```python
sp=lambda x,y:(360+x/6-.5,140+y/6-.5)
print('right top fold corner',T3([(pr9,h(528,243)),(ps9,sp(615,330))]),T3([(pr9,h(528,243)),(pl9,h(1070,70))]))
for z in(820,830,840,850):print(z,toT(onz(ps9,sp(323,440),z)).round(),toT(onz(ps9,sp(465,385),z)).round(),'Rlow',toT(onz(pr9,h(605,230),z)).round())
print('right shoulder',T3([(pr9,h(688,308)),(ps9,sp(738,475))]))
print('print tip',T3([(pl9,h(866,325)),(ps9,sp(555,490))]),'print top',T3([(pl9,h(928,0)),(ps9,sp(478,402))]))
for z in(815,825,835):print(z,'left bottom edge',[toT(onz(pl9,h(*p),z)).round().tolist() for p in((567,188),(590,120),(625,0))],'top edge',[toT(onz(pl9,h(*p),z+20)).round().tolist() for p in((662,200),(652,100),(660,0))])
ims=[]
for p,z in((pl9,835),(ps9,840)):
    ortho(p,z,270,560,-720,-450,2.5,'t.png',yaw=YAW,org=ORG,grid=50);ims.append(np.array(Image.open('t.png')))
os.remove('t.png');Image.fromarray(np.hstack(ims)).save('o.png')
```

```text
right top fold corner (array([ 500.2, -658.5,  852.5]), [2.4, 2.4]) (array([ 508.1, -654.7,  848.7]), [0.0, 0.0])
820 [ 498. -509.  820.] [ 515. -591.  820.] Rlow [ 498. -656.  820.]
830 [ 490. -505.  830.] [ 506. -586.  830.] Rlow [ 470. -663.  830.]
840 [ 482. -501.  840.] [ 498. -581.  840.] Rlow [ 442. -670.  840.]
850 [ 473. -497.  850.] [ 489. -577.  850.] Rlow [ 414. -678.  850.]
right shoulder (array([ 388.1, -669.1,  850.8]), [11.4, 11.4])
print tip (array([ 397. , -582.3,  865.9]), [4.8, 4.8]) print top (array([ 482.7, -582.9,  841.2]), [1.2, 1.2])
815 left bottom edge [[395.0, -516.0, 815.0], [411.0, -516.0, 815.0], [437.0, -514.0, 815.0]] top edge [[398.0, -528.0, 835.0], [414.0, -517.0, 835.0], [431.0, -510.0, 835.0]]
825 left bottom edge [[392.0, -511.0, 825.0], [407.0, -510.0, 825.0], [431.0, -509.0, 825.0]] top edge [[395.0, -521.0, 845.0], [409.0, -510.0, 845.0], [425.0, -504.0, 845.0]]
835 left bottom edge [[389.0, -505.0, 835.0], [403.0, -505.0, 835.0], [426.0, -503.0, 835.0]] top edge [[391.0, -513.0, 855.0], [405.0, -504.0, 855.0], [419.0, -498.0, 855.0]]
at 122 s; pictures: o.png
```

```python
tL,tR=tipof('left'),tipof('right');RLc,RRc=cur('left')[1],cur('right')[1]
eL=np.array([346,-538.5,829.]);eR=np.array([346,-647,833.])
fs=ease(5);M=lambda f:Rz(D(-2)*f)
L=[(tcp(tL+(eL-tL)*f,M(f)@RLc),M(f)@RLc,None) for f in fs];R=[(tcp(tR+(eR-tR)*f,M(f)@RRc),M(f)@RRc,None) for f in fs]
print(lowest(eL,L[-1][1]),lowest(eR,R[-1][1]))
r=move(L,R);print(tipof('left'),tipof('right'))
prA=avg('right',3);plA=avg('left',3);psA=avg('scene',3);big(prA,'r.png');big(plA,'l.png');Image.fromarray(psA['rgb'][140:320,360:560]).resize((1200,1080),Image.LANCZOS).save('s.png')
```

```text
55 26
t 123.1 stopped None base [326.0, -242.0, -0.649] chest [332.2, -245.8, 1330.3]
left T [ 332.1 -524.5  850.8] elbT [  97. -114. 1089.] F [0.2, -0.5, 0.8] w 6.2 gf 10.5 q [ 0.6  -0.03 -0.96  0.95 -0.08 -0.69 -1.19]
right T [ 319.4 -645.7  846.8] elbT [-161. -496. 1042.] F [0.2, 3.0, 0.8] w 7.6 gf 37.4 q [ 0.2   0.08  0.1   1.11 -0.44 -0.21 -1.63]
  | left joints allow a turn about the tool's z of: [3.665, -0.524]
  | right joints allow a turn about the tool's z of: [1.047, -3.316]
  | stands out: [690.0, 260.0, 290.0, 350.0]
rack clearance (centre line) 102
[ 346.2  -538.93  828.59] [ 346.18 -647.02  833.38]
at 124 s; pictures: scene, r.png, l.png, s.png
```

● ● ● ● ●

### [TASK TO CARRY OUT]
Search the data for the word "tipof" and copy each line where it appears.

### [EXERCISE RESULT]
tL,tR=tipof('left'),tipof('right');RLc,RRc=cur('left')[1],cur('right')[1]
r=move(L,R);print(tipof('left'),tipof('right'))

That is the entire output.